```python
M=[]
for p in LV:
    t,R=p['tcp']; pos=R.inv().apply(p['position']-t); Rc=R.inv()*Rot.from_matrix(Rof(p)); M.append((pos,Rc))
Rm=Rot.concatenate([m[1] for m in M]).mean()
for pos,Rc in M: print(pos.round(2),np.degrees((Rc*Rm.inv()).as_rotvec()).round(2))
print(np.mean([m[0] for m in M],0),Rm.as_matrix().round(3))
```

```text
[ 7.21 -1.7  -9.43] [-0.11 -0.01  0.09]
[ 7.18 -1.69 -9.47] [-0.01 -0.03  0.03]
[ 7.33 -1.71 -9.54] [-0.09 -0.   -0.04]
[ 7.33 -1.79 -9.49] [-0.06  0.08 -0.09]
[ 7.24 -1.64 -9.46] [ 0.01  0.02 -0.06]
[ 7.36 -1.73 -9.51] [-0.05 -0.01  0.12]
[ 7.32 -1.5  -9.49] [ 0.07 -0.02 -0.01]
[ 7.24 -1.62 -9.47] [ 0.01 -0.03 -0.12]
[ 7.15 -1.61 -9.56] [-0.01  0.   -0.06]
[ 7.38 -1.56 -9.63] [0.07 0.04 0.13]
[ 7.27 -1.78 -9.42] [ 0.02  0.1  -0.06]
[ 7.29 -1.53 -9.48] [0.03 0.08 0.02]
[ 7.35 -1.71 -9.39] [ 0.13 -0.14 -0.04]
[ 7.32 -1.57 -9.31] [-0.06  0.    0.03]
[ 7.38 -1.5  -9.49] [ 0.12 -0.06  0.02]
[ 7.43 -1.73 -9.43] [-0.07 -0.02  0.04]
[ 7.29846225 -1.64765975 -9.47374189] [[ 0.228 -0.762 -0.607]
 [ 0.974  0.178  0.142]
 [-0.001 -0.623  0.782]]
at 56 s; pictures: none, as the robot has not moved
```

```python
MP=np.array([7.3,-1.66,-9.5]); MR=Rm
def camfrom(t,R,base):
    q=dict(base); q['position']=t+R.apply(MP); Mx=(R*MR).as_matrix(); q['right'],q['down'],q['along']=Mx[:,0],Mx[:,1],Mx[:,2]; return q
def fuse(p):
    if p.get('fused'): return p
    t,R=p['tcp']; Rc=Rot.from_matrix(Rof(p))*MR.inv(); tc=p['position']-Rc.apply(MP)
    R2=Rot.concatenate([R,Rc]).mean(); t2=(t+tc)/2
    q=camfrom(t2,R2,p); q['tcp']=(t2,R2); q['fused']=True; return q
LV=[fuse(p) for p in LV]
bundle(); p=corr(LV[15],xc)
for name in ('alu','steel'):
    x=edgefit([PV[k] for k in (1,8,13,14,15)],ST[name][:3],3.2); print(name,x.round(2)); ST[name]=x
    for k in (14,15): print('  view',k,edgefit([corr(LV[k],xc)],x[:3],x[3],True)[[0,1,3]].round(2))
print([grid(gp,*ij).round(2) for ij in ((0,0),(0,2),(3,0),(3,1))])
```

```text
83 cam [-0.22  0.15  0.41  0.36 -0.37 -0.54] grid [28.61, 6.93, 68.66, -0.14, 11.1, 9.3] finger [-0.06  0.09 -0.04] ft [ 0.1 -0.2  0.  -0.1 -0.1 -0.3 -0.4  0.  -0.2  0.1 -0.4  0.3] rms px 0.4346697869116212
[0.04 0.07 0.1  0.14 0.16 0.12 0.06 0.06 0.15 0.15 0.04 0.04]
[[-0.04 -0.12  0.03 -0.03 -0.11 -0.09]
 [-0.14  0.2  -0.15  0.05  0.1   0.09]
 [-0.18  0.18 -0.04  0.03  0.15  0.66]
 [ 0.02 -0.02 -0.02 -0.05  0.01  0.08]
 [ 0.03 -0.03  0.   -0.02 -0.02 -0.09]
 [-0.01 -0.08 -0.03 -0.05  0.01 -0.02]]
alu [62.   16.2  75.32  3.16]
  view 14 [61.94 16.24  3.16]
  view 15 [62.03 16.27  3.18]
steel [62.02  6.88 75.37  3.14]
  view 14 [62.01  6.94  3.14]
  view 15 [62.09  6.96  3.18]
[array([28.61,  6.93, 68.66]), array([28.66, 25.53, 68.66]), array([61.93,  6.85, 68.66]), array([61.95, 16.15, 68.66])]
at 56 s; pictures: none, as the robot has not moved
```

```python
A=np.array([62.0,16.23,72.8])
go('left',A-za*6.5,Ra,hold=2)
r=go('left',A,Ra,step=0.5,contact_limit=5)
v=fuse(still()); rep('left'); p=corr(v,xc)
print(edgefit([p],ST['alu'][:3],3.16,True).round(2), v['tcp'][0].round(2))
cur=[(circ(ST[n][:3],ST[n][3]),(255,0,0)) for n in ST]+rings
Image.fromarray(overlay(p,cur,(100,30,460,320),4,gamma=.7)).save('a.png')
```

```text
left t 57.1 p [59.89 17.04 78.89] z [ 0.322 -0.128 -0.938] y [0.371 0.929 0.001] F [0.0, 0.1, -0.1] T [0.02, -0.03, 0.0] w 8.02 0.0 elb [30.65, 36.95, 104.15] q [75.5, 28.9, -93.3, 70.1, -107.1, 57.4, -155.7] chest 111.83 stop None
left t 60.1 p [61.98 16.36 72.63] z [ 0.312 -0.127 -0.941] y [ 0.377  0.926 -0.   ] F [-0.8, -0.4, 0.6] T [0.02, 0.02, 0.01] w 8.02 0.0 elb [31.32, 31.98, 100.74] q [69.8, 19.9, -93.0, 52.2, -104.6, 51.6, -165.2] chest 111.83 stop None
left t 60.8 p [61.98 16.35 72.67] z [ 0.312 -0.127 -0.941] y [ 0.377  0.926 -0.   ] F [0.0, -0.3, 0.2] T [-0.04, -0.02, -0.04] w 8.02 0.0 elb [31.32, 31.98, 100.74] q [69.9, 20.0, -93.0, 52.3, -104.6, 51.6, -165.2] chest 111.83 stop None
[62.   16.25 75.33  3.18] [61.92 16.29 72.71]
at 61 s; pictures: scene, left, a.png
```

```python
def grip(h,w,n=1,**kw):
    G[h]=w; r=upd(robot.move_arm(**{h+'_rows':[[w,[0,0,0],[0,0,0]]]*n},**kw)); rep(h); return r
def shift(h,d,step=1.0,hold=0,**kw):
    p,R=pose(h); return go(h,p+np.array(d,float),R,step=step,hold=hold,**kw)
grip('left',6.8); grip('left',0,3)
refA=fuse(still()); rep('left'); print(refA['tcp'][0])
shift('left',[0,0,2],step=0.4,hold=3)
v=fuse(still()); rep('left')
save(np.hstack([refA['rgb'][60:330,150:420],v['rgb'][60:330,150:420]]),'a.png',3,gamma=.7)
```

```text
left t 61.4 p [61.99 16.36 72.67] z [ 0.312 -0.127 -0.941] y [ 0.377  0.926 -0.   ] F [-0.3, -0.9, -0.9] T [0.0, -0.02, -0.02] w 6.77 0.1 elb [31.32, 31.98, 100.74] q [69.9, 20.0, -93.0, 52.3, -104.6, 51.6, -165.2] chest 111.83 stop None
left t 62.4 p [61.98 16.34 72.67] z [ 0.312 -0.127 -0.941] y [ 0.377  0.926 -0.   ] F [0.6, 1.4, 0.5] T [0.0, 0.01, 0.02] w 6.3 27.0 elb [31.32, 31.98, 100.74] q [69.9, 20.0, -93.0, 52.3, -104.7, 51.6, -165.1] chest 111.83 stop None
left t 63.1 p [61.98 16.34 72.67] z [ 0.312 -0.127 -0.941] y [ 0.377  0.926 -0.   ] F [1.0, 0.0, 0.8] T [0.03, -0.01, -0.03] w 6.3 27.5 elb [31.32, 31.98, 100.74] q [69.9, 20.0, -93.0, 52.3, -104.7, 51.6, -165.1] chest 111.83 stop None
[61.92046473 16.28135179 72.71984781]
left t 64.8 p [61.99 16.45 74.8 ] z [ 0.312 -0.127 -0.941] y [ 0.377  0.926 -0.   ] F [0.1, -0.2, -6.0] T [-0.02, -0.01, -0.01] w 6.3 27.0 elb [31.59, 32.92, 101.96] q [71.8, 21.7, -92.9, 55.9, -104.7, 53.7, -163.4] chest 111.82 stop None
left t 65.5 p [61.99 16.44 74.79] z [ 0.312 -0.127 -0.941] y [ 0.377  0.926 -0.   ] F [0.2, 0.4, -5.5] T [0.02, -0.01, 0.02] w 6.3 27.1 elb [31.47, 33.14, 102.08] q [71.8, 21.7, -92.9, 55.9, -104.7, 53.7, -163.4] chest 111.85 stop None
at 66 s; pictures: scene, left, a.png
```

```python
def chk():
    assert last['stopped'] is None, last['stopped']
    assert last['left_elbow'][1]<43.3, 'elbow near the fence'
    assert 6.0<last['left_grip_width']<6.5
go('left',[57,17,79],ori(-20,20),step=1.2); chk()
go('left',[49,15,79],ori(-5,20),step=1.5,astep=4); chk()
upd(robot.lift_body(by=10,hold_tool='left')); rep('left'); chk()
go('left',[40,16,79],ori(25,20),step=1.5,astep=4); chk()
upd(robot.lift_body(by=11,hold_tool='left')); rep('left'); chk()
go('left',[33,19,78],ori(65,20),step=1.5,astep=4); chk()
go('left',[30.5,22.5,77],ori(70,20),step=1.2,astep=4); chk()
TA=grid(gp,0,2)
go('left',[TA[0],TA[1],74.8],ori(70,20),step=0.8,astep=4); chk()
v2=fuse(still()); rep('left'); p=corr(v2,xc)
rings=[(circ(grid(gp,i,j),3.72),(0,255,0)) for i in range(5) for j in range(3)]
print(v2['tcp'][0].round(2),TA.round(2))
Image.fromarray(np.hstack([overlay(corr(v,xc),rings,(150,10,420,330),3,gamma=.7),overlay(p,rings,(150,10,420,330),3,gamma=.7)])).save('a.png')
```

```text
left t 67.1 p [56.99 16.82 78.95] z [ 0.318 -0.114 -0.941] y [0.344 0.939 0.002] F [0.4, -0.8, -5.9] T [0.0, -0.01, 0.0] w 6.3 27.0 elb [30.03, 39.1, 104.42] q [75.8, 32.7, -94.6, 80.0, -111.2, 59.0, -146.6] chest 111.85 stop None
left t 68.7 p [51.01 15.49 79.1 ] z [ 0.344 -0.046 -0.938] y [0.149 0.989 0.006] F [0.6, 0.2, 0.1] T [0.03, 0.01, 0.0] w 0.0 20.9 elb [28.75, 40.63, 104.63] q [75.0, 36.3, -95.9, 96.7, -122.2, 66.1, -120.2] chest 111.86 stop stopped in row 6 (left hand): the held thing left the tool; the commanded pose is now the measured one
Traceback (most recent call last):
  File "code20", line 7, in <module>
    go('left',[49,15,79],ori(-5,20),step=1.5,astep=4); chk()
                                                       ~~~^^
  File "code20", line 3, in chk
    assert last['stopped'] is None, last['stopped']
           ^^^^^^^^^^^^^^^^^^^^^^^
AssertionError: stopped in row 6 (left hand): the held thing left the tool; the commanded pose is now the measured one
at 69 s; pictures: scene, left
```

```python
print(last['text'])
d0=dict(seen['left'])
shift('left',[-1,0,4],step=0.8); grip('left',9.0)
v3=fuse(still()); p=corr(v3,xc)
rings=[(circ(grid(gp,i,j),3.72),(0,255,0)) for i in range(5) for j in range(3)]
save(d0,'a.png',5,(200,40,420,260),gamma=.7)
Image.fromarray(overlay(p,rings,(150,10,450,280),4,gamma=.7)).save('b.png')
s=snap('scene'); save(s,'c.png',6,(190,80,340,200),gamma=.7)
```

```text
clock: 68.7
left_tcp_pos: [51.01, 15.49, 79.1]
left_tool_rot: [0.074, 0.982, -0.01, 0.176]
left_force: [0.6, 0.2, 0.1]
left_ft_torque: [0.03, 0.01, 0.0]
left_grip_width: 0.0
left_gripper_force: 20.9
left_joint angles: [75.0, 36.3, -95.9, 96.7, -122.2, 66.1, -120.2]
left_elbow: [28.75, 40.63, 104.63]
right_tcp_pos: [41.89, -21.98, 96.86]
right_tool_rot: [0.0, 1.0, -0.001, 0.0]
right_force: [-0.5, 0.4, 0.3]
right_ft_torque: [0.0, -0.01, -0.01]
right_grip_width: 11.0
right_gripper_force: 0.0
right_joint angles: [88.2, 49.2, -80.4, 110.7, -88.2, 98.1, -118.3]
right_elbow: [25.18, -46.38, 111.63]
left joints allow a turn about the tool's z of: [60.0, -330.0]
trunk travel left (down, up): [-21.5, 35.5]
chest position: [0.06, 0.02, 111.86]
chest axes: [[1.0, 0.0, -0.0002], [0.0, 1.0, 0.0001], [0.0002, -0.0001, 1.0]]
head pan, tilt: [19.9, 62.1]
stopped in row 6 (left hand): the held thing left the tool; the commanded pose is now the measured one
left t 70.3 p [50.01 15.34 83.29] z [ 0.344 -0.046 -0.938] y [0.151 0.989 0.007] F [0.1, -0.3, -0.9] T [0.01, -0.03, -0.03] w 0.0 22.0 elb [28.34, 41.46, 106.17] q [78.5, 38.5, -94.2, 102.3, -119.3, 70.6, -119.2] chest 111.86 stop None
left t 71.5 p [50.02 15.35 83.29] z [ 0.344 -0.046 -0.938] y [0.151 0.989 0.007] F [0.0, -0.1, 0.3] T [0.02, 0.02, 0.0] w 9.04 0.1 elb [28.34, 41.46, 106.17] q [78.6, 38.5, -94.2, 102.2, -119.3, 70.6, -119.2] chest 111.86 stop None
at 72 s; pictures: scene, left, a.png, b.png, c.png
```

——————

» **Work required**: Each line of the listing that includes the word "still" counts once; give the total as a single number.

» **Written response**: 5